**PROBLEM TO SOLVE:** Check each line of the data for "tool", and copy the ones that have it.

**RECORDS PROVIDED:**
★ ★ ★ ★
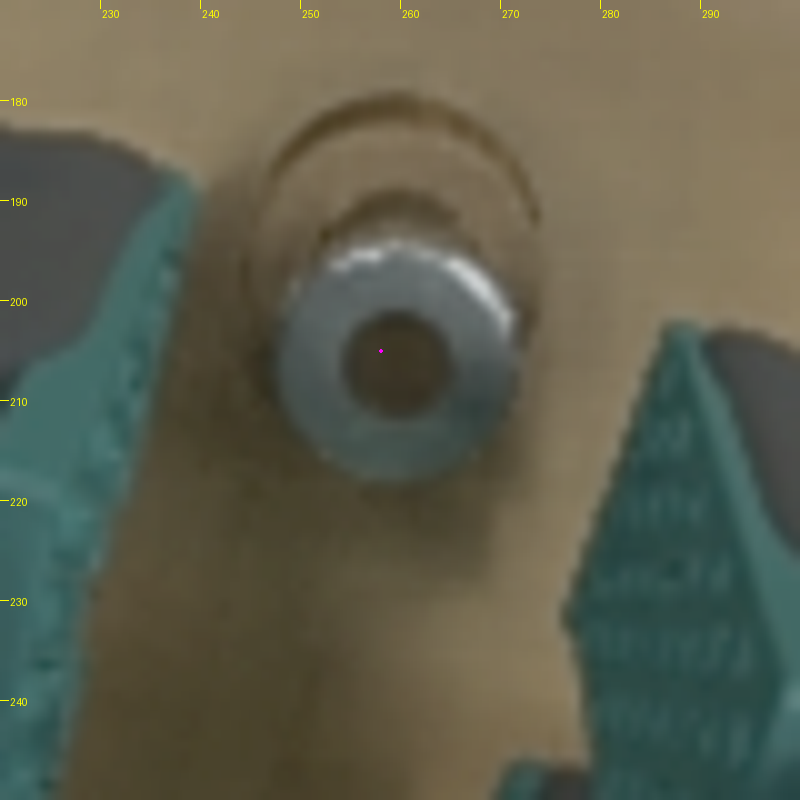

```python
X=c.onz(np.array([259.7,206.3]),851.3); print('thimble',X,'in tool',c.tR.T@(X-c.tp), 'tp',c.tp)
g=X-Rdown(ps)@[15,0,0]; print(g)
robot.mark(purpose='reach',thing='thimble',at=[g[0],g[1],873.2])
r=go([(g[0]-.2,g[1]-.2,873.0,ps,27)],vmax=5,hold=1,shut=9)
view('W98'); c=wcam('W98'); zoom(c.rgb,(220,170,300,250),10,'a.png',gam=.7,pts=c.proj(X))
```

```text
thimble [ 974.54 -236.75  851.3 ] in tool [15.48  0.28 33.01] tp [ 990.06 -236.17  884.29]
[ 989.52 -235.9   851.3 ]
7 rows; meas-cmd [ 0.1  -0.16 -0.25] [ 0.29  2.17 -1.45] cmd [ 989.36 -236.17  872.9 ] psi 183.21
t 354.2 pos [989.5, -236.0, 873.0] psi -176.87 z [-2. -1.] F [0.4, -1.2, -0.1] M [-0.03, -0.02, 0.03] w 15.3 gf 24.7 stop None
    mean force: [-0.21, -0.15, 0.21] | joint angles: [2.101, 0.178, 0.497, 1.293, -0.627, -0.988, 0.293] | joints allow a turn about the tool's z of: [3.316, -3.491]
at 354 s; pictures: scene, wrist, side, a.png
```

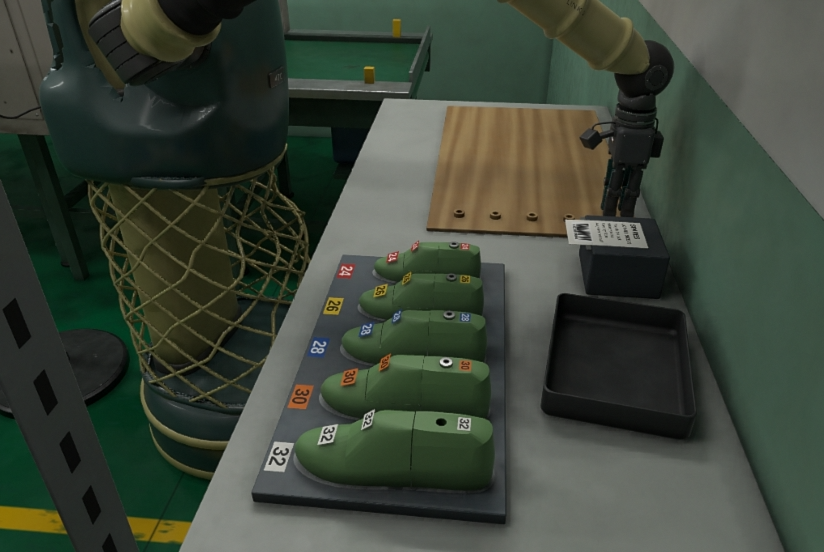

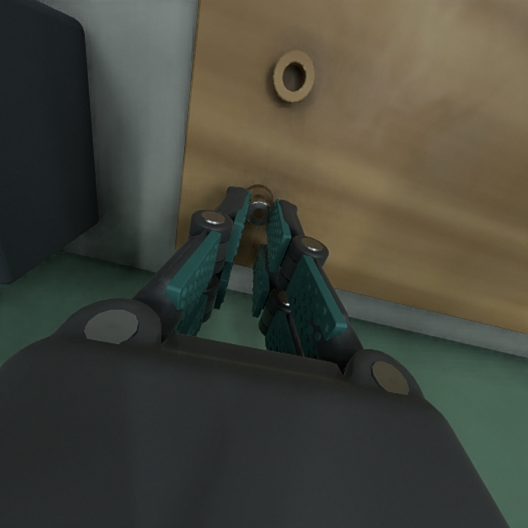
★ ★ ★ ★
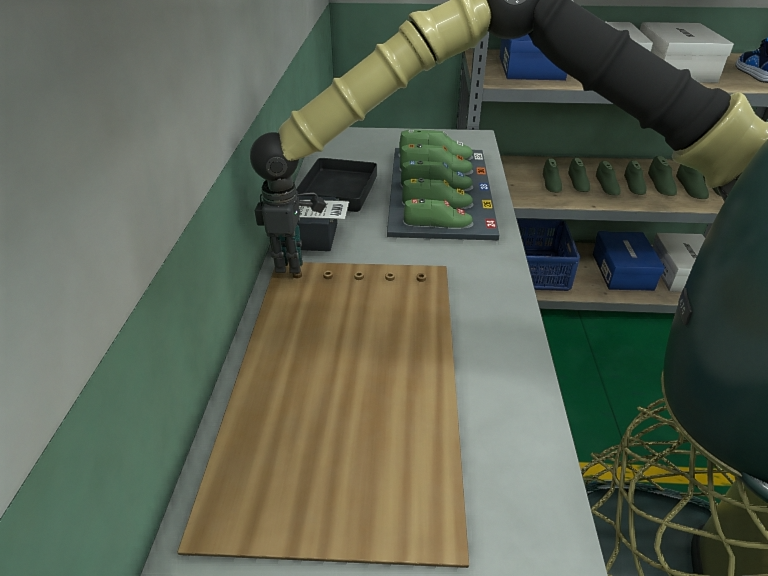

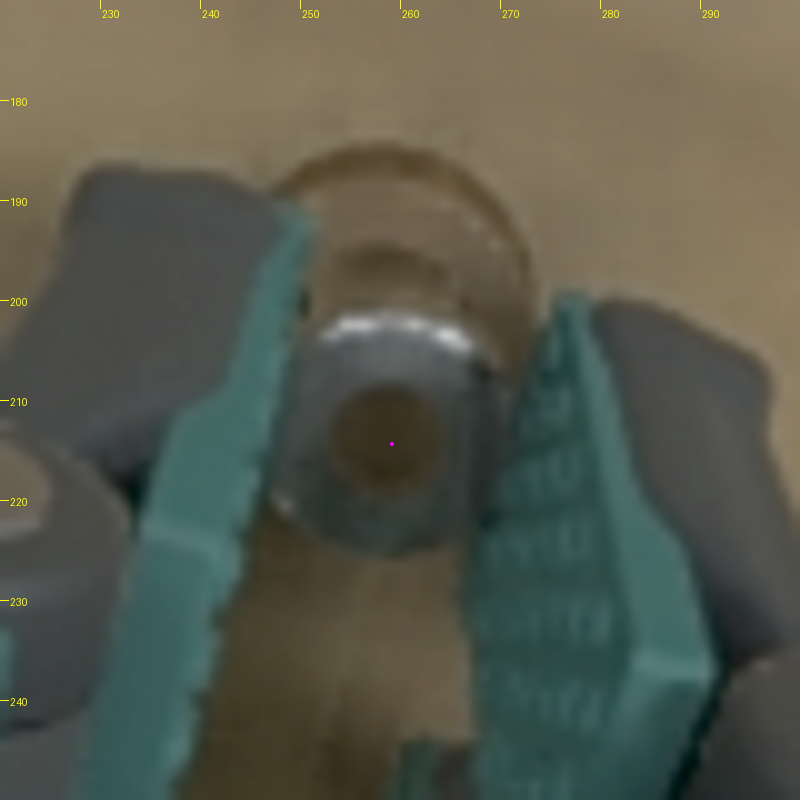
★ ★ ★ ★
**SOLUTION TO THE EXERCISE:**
X=c.onz(np.array([259.7,206.3]),851.3); print('thimble',X,'in tool',c.tR.T@(X-c.tp), 'tp',c.tp)
thimble [ 974.54 -236.75  851.3 ] in tool [15.48  0.28 33.01] tp [ 990.06 -236.17  884.29]
    mean force: [-0.21, -0.15, 0.21] | joint angles: [2.101, 0.178, 0.497, 1.293, -0.627, -0.988, 0.293] | joints allow a turn about the tool's z of: [3.316, -3.491]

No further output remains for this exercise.